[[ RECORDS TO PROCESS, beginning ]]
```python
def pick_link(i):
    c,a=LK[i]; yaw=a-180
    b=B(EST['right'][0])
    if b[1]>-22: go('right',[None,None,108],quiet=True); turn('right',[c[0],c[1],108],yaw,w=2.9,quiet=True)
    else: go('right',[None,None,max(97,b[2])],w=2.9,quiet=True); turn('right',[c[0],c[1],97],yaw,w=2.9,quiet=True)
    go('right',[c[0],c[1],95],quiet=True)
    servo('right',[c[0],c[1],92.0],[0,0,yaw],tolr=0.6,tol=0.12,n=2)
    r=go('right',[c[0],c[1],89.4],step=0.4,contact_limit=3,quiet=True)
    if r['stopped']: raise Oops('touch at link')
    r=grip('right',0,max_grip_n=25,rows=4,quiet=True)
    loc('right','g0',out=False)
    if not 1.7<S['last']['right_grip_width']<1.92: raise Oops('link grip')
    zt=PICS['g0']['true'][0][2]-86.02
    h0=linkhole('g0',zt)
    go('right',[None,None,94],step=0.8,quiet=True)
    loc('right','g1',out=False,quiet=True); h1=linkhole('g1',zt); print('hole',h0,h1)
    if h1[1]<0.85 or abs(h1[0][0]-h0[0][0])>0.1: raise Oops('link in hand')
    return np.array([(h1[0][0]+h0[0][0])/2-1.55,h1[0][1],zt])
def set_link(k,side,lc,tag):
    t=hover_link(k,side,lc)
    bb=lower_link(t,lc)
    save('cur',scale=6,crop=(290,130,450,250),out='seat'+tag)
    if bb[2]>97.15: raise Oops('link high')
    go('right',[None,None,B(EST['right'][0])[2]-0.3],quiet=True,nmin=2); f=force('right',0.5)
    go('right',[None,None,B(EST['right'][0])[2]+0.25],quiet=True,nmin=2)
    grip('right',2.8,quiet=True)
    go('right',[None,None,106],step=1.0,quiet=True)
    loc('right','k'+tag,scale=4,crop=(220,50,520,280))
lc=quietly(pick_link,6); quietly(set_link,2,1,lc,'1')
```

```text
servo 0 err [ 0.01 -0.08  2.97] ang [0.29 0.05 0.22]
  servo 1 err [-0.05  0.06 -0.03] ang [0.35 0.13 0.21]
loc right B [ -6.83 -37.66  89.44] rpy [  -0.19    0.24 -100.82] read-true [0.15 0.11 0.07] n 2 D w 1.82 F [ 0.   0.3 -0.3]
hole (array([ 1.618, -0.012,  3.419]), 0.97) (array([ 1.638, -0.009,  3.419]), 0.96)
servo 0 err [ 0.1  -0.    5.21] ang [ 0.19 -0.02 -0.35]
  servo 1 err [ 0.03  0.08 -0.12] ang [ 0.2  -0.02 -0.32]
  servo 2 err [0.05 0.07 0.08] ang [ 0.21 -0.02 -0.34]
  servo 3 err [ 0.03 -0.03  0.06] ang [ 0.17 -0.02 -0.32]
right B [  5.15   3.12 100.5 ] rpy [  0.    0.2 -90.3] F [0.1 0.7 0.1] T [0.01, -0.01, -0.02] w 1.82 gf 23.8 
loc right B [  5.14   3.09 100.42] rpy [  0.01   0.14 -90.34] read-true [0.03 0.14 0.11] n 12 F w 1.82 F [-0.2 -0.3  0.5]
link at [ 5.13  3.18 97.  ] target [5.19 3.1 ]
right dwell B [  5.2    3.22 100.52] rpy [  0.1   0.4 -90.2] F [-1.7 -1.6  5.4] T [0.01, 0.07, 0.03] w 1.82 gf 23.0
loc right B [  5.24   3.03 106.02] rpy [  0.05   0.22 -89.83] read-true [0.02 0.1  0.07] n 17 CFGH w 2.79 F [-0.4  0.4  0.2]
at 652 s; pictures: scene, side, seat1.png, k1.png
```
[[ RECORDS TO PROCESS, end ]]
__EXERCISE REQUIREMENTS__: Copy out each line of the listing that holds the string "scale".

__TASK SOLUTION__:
    save('cur',scale=6,crop=(290,130,450,250),out='seat'+tag)
    loc('right','k'+tag,scale=4,crop=(220,50,520,280))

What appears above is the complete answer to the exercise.